1970年頃でしたでしょうか。自分の周りで「舶来品嗜好」→「国産品志向」への激変を感じた時代がありました。それまでは、文具でもカメラでも時計でも外国製が良いと言われていましたが、急に国産が良いということになってしまいました。それでも、外国製には、金髪の職人さんが作って見知らぬ異国から海を渡ってきたという憧れもあるので、多少の心の戸惑いを感じました。でもそういうことを感じていたのは子どもだけで、大人にとっては、戦前から文具でも日用品でも外国製がいくらでもありました(国産化されていないものが多かった)のでそういう感覚はなかったかもしれません。

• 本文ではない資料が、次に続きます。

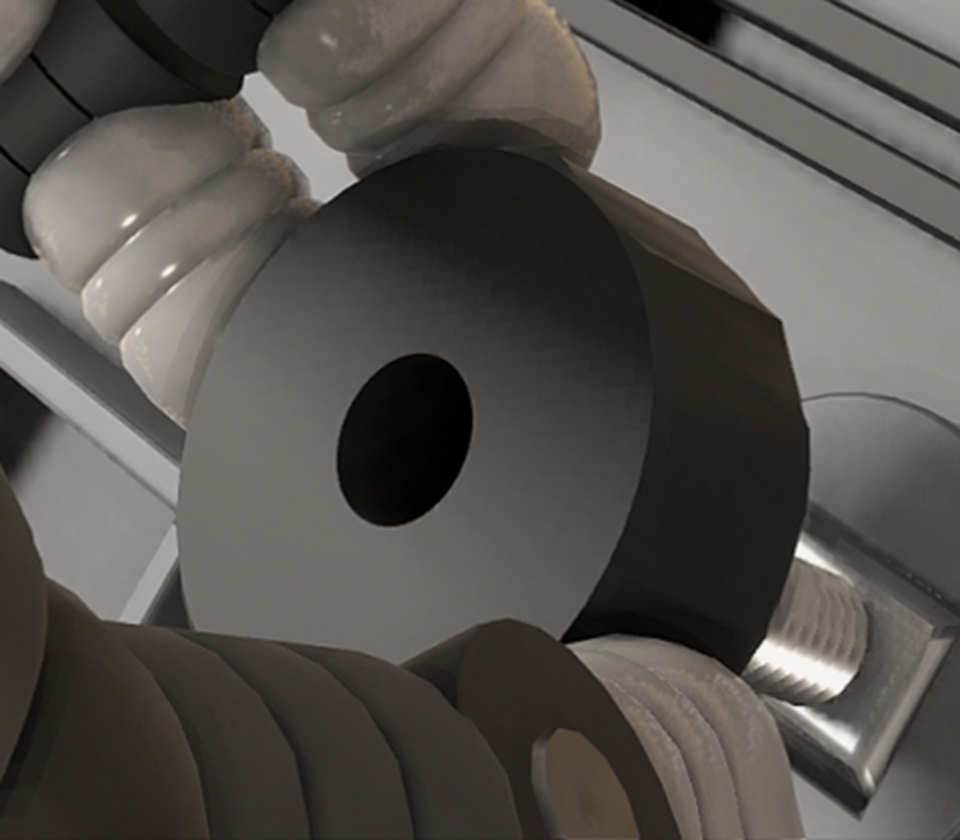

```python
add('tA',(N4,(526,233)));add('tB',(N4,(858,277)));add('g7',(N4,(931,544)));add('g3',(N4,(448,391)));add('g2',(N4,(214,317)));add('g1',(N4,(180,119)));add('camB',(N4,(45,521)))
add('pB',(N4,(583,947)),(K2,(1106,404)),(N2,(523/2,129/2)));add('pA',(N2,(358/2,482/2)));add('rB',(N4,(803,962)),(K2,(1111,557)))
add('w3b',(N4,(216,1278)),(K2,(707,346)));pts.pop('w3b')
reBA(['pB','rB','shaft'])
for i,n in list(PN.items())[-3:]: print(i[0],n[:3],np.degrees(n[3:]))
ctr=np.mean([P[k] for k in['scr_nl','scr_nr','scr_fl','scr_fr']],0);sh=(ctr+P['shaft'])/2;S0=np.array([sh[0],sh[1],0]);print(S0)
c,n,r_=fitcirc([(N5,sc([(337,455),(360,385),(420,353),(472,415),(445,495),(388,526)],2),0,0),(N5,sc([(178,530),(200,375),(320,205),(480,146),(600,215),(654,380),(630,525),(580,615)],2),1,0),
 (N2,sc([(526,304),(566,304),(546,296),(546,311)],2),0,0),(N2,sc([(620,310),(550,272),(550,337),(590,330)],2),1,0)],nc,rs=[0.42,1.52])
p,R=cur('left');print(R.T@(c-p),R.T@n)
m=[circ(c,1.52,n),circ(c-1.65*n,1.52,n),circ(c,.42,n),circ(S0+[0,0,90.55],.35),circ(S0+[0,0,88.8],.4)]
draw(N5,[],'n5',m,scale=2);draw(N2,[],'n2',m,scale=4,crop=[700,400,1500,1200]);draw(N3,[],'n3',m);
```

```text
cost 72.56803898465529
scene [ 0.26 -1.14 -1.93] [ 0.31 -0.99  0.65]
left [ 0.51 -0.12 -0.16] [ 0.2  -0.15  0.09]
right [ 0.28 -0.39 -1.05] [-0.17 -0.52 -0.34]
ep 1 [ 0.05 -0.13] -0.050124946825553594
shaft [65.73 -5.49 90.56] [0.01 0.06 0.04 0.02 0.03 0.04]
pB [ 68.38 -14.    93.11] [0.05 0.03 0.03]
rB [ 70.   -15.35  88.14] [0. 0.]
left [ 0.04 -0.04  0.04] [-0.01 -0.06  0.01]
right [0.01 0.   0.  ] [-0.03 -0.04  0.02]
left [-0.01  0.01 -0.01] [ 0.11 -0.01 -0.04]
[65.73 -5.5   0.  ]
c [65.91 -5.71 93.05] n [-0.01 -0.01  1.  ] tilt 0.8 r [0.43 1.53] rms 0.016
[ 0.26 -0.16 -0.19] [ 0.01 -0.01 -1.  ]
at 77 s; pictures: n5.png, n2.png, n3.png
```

 そういう意味で、「舶来品趣味」も世代によって盛衰があるものなのでしょう。私は、平賀源内は、舶来品の国産化を推し進めた堅実な実学家の面もあったと思いますが、なかなか当時の世の中に理解されなかったのではないかと思います。自身からエレキテルを見世物にしてしまったことには相当の心の葛藤があったと思います。

 今は、世界中、世の中平板になってきましたね。どこでも、スマホが使われ、コンビニがあり、異国趣味もなくなりました。「異国」というと、今やロココやスチームパンクの趣味の画像を描くしかなくなったのではないでしょうか。日本のキモノ、チョンマゲのイメージが海外で復活する日も近いかもしれません。

_ 玉青 ― 2024年03月31日 18時03分32秒

戦後、日本が裕福になるにつれて大学生も気楽に海外に行く時代を迎え、海外(欧米)は憧れの対象ではなくなりましたが、今また円安と低賃金で海外旅行が難しくなり、「舶来品」も買いにくくなっているので、ふたたび異国への憧れや舶来品信仰が復活する素地はあるかもしれませんね(ネットでダイレクトに情報だけは来るのが、昔とは少しく違うところですが)。